Dual, Not Duel

Notre Dame head coach Brian Kelly made it clear that he has one starting quarterback in senior Tommy Rees. Classmate Andrew Hendrix will lend a much-needed helping hand, provided he improves upon his opening effort of 2013.

To the surprise of no one, an appearance by senior Andrew Hendrix injected a modicum of life into Notre Dame's rushing attack. What was surprising for most was that it took Irish head coach Brian Kelly and coordinator Chuck Martin five games to integrate the weapon into their offense's arsenal.

"We're just trying to diversify the offense a little bit, trying to add some more looks," said Kelly of Hendrix's first half appearance vs. Oklahoma. "He's got some work to do. We've got to continue to work with him, but I think it gives us some things that the defense has to defend as well with him in there."

Hendrix appeared in three series, all before intermission. He was part of a 10-play touchdown drive (the team's first of the day), an eight-play drive that ended in a punt and a nine-play drive that ended in an interception (thrown by Tommy Rees). Along the way, Hendrix converted a third-and-short situation with a keeper, was dropped for loss in a later attempt on 3rd-and-3, and had a hand in two false start penalties -- one near the goal line after which Rees bailed him out with a TD pass, and one two snaps prior to Rees' aforementioned second interception.

Hendrix also failed to see a wide open DaVaris Daniels down the left sideline on his first pass attempt, instead rolling right and throwing out of bounds when his target, T.J. Jones, was held up.

The Irish scored on the drive (Rees to Jones) but Kelly took note of what could have been a costly error and unconscionable mis-read by his senior backup.

"He's got to be more effective than he was on Saturday," said Kelly. "He can't go in there and we get two false start penalties. We can't miss a wide-open receiver.  We've got to do a better job on our zone read.

"So if he's going to get more on his plate, he's got to be more productive, and we need him to be more productive."

Asked if Hendrix will compete with Rees, or instead prepare himself as a change-of-pace, "package" quarterback, Kelly noted it was too soon to look at expanding his role.

"I don't know that you can go into the game and say, 'I'm just happy with a half-dozen snaps.'  I hope that -- and the way we presented it to Andrew is, look, you've got to help us win. You've got to help us win football games.  So his mindset has to be, I want to keep adding more to my plate.  I want more and more. 

"To answer that question is probably a little bit too premature. We've got to get him to be more effective when he goes in the game because he's going to go back in the game on Saturday (vs. Arizona State) and he's got to be more effective in that role. And then let's look to add on to that, and then maybe get to your initial question of, 'Hey, you know what, I'm going to push Tommy Rees as the starter.'"

Rees' Rhythm

Routinely inserted and removed from games last season, Rees is no stranger to sharing snaps. As the player who'll receive the lion's share, the immersion of another quarterback into the offense is unlikely to have an adverse affect.
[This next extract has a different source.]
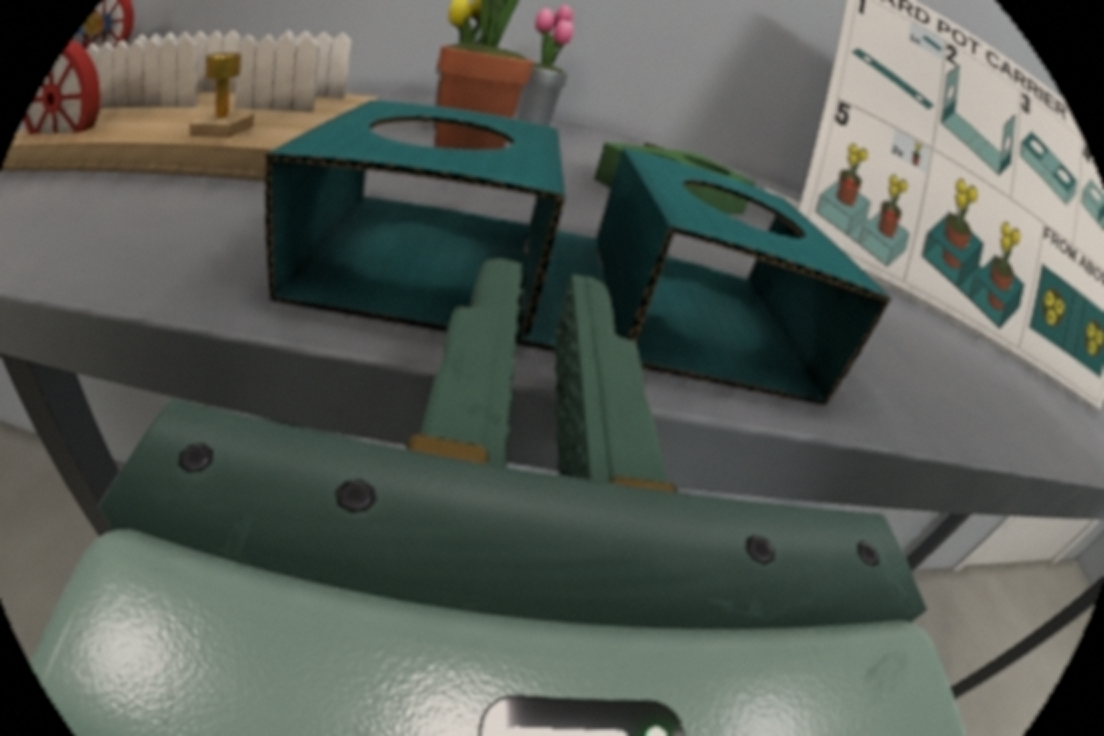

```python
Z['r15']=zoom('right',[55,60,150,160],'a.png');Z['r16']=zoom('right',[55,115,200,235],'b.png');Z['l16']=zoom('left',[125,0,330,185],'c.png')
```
"I think it gives the defense another thing to prepare for, it helps us in certain situations," Rees said. "Obviously, we used him a lot. When we needed a couple yards down in the red zone, it's just another component of our offense. If Andrew can help us win games, there is no point in not using him."

Pressed if time on the sidelines interrupted his rhythm, Rees said, "No, not really. No, not really."

Hendrix wasn't used in the second half, his first-half output included: +1, incomplete pass, +2 (on 1st and G at the 3), a false start on the offense, +6, -7, +4 on 3rd and 1, a snap infraction on the offense, and +5 (on 1st and 15).

Not the stuff of legend, but Notre Dame was able to mount drives with Hendrix involved.

"The way we are playing, we don't have much margin, and certainly it's important for us to run the football," Kelly said. "So I think Andrew gives us that dimension that allows us to run the football, help us out in some short yardage situations where we know it's been difficult for us with so many guys on the line of scrimmage that it doesn't turn into, you know, throw the football every time.

"I think he helps us out in those situations. We'd like to expand it where we get him to have some play-action pass and some passing game, as well. We don't want to turn this into a Wildcat. We want him to be part of the offense and one that you have to defend. So I think it's evolving. But I think it's certainly something that he can fit into and be part of what we do moving forward."

Arizona State will feature a dual-threat triggerman this Saturday in Taylor Kelly. Notre Dame's Kelly is trying to create a viable running threat of his own from the position -- a dual-quarterback attack.